The settlement framework included approximately $27.5 million for consumer payouts. If 21 million people had claimed, each person would have received pennies. Instead, with only 125,000 to 150,000 valid claims filed, the same pot of money was split among far fewer people, resulting in substantially larger individual checks. This demonstrates why low claim rates can actually benefit people who do participate—the money doesn’t disappear; it gets divided among fewer claimants.

How Many Fraudulent Claims Were Blocked, and What Does That Mean?
Settlement administrators identified and blocked approximately 21 million fraudulent claims, most of which were bot submissions and scam attempts. This is an astonishing number—roughly one fraudulent claim for every legitimate California resident, suggesting automated systems were used to try to claim payments for non-existent or ineligible people.
The blocking of these fraudulent claims meant two things: first, legitimate claimants received larger payouts because fraudulent claims did not dilute the settlement fund, and second, the verification process worked. Settlement administrators had to verify that claimants were actually California residents during the eligible period, preventing bad actors from draining compensation meant for real victims. If you submitted a legitimate claim and received your $156.09, you were among the minority who navigated past these fraud safeguards.
How Does This Settlement Differ From the 2018 FTC Agreement with PayPal and Venmo?
In 2018, the Federal Trade Commission settled with PayPal regarding PayPal’s handling of Venmo (which PayPal owns) for misrepresenting privacy settings and security protections. That settlement was finalized on May 24, 2018, and did not provide direct consumer payouts—instead, it required PayPal to implement corrective actions, including biennial third-party security audits for ten years.
The 2018 FTC settlement addressed different violations: PayPal falsely claimed consumers could freeze funds flagged by the Venmo review system, and it misrepresented how privacy settings actually worked. That case was about misleading marketing of security features, not about data being sold.

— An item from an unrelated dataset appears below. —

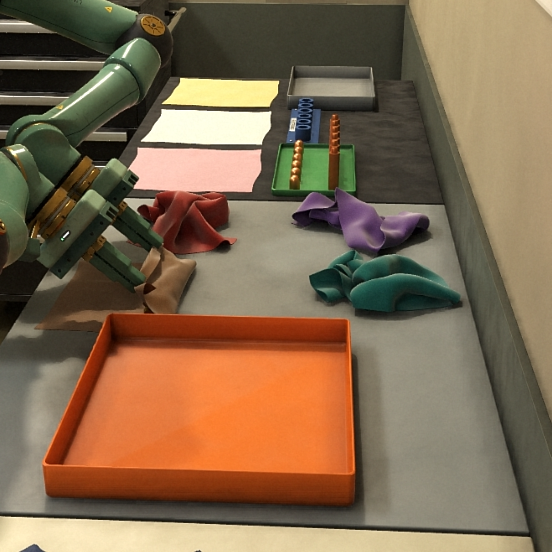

The CLEAR settlement, by contrast, is about actual data exposure and unauthorized sale of personal information, resulting in direct monetary compensation.

What About the Unsolicited Text and Credit Card Fee Investigations?
Beyond the settled cases, two active investigations are examining Venmo’s practices as of 2026. One investigation involves unsolicited text messages related to Venmo referrals and whether they violate Washington’s Commercial Electronic Mail Act.
Another investigation is examining whether Venmo misclassifies credit card payments as cash advances, which could trigger higher fees and interest rates for users. These investigations are not settlements yet—they remain pending with no final resolution or compensation announced. They represent potential future cases if regulators find violations, but unlike the CLEAR settlement, there are no distribution dates or payout amounts set.
What Is the Status of Active Venmo Lawsuits Still Pending?
As of 2026, Al-Ramahi v. PayPal remains pending in Federal Court in California (Case No. 5:22-cv-03632), filed in June 2022.
This case alleges inadequate fraud reimbursement policies and security vulnerabilities in Venmo’s platform, focusing on whether PayPal adequately protects users against fraudulent transfers and whether the company reimbursed fraud victims fairly. The case has been ongoing for nearly four years without a settlement, suggesting either the parties are still negotiating or the litigation is progressing slowly through court procedures. Potential claimants in similar situations—Venmo fraud victims who believe they were denied adequate reimbursement—may be eligible to join this case, though no claims process is currently active.